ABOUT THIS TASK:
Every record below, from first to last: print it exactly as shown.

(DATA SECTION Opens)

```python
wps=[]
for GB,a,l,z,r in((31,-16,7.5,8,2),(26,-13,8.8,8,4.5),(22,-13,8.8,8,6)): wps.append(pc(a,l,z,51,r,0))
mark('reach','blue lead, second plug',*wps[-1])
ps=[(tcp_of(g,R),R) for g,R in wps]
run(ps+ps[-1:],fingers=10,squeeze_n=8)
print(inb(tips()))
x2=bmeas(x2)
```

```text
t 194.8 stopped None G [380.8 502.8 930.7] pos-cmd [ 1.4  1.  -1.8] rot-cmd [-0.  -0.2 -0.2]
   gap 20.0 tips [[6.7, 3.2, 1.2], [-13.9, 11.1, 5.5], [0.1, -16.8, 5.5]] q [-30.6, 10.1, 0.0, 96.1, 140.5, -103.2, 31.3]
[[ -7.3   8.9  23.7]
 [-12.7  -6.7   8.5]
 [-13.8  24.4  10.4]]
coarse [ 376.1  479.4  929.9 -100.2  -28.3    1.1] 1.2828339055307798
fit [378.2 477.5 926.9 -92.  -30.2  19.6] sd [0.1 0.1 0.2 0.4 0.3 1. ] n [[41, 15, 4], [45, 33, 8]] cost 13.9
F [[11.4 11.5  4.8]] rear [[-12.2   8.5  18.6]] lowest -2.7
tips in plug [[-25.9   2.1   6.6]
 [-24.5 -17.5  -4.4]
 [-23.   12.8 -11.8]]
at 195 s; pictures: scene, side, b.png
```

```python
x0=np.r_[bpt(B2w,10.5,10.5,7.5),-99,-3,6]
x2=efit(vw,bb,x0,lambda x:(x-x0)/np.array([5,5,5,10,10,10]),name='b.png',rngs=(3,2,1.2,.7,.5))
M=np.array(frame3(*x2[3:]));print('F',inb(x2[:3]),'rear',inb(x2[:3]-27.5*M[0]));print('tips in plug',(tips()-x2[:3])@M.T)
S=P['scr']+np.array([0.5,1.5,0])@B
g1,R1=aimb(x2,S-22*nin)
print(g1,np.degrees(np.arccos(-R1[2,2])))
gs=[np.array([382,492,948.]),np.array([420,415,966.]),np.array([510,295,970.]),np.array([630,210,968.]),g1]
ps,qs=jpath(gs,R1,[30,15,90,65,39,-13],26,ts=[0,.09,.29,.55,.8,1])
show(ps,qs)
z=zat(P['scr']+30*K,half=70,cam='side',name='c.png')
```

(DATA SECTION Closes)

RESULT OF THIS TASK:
```python
wps=[]
for GB,a,l,z,r in((31,-16,7.5,8,2),(26,-13,8.8,8,4.5),(22,-13,8.8,8,6)): wps.append(pc(a,l,z,51,r,0))
mark('reach','blue lead, second plug',*wps[-1])
ps=[(tcp_of(g,R),R) for g,R in wps]
run(ps+ps[-1:],fingers=10,squeeze_n=8)
print(inb(tips()))
x2=bmeas(x2)
```

```text
t 194.8 stopped None G [380.8 502.8 930.7] pos-cmd [ 1.4  1.  -1.8] rot-cmd [-0.  -0.2 -0.2]
   gap 20.0 tips [[6.7, 3.2, 1.2], [-13.9, 11.1, 5.5], [0.1, -16.8, 5.5]] q [-30.6, 10.1, 0.0, 96.1, 140.5, -103.2, 31.3]
[[ -7.3   8.9  23.7]
 [-12.7  -6.7   8.5]
 [-13.8  24.4  10.4]]
coarse [ 376.1  479.4  929.9 -100.2  -28.3    1.1] 1.2828339055307798
fit [378.2 477.5 926.9 -92.  -30.2  19.6] sd [0.1 0.1 0.2 0.4 0.3 1. ] n [[41, 15, 4], [45, 33, 8]] cost 13.9
F [[11.4 11.5  4.8]] rear [[-12.2   8.5  18.6]] lowest -2.7
tips in plug [[-25.9   2.1   6.6]
 [-24.5 -17.5  -4.4]
 [-23.   12.8 -11.8]]
at 195 s; pictures: scene, side, b.png
```

```python
x0=np.r_[bpt(B2w,10.5,10.5,7.5),-99,-3,6]
x2=efit(vw,bb,x0,lambda x:(x-x0)/np.array([5,5,5,10,10,10]),name='b.png',rngs=(3,2,1.2,.7,.5))
M=np.array(frame3(*x2[3:]));print('F',inb(x2[:3]),'rear',inb(x2[:3]-27.5*M[0]));print('tips in plug',(tips()-x2[:3])@M.T)
S=P['scr']+np.array([0.5,1.5,0])@B
g1,R1=aimb(x2,S-22*nin)
print(g1,np.degrees(np.arccos(-R1[2,2])))
gs=[np.array([382,492,948.]),np.array([420,415,966.]),np.array([510,295,970.]),np.array([630,210,968.]),g1]
ps,qs=jpath(gs,R1,[30,15,90,65,39,-13],26,ts=[0,.09,.29,.55,.8,1])
show(ps,qs)
z=zat(P['scr']+30*K,half=70,cam='side',name='c.png')
```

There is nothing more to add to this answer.